Our pork stew recipe will give you a classic, Irish-style stew that will serve you well on cold winter days—but you don’t have to limit yourself to these ingredients, or even this method of cooking!

If you’re interested in faster cooking time or bringing out different flavors in your strew, try out some of our variations and ideas for keeping pork stew interesting and new.

Crock Pot & Faster Cook Time

We’ve cooked our pork stew the traditional way with the pan and oven method—but you could alternatively try out a crock pot to shorten your cook time or save room for other items you may be cooking.

To do this, keep following our instructions up until covering the pan. Instead of stopping here, simply load up your strew into the crock pot and keep enough heat going to give you a little bit of a simmer. Lots of crock pots have glass coverings, so cooking your stew this way will give you a little more of an ability to add more vegetables, meat, or stock if necessary.

Alternatively, you could use your pan for browning your meat and cook your vegetables in the crock pot—provided it gets warm enough.

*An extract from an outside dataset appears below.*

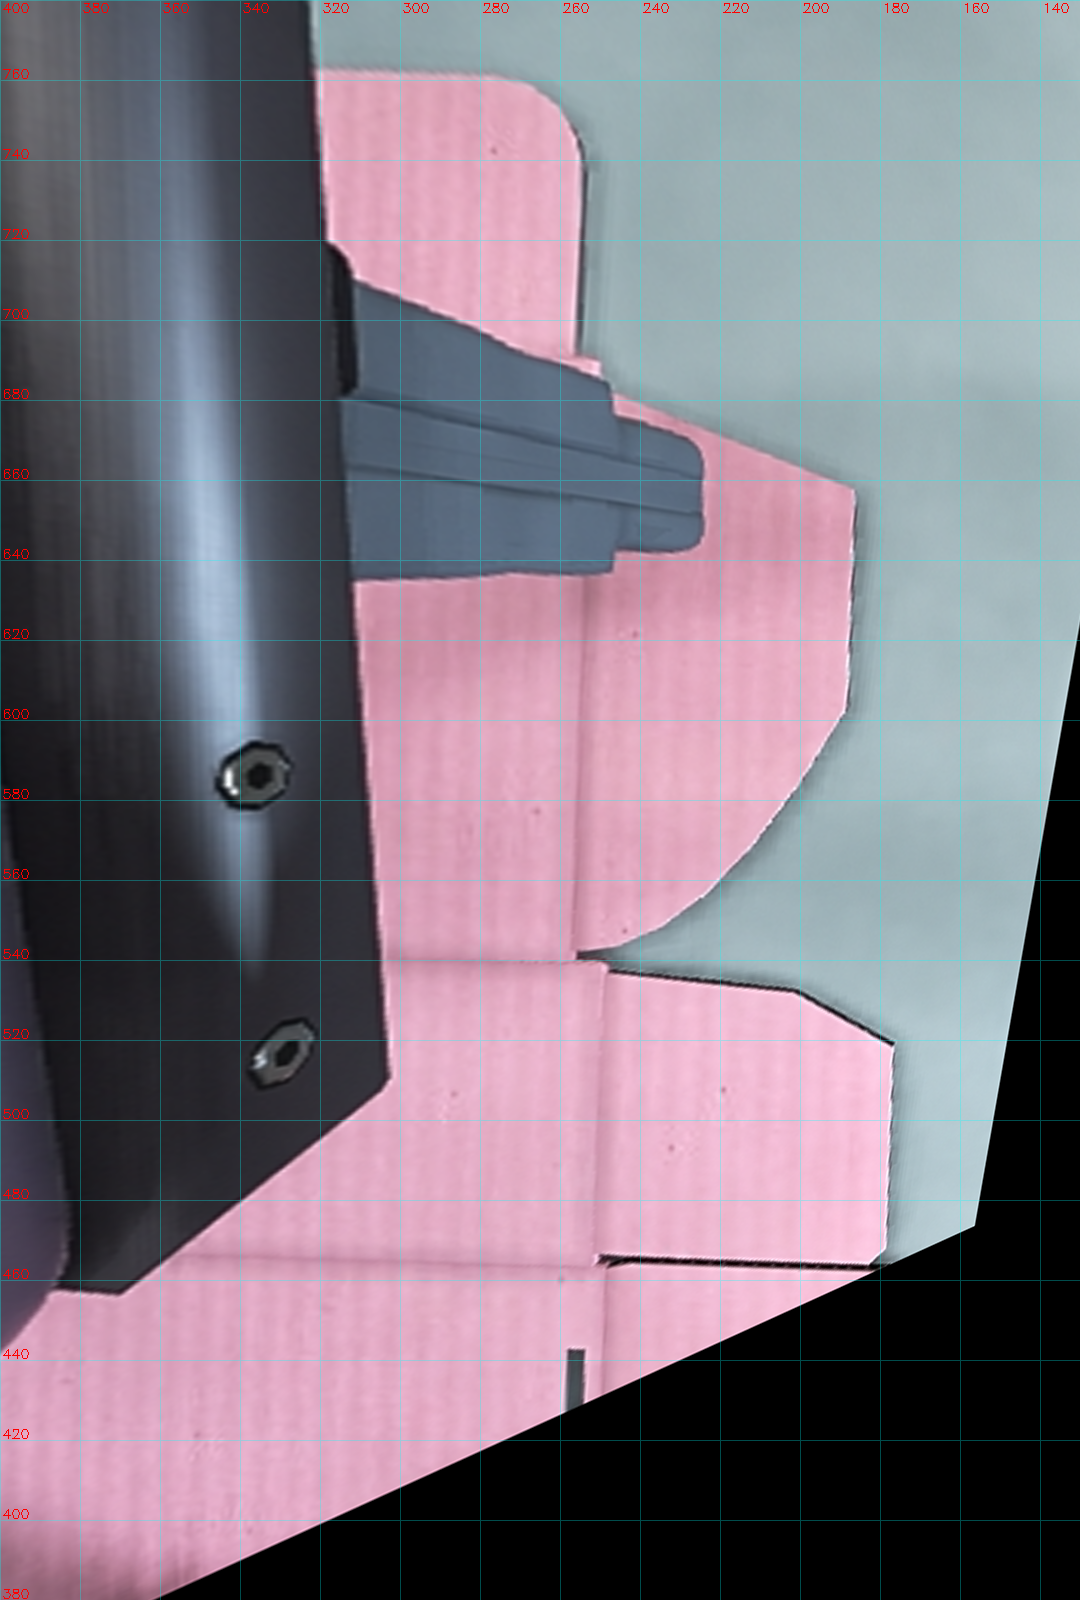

Unfortunately, there aren’t a lot of ways of making beef stew on the fly without seriously impacting flavor. If you need to make your meal and can’t wait all afternoon for the cooking process to soften the meat, brown your meat and make sure it’s cooked all the way through in the pan before adding in all the extra ingredients.

Simmer for as long as possible, but using this method in theory get you a finished meal in an hour or less.

It may not be as flavorful, but it’s certainly less involved.

Vinegar & Beer

Many of the most popular ways of changing up a beef stew include trying out variations on the chicken stock.

Adding in vinegar during that initial vegetable cooking process to bring out a sharper flavor—but do be careful not to overdo it.

Cooking with beer is also a favorite for parties and events. Try pouring in a dark stout to darken the flavors as you cook and serve over mashed potatoes with a full pint. We probably shouldn’t mention the best brand of stout to cook with, but if you’re preparing an Irish stew, you probably already know which beer you’re going to need.

Apples & Alternatives

Finally, build upon cooking with vinegar by trying out apple cider and apple wedges. This is a great variation for those who don’t like the bitter taste of a stout or aren’t afraid to spend a little more time giving everything correct.Add in apple cider (or apple cider vinegar) when cooking the vegetables much like many of our other vacations here. Cook the rest of the stew as normal but pull the pan out of the oven prematurely to add in your chunks of apple. Adding apple in too early will cause them to fall apart into the broth, so we want to be careful not to add them in too soon. Cook for another hour and serve.

Cooking in fall? Try serving an apple and pork stew with a glass of cider on a cold autumn day.

Wrapping Things Up

Patience is a virtue, and that adage couldn’t be truer when trying to master a pork stew. Try out different chunks of meat (or even switching to beef) to see which provides the best tenderness and taste—and don’t be afraid to mess with your vegetables to provide a different base for your meal.

Plan ahead, marinate and cook as long as possible, and enjoy the taste of a meal that’s days in the making.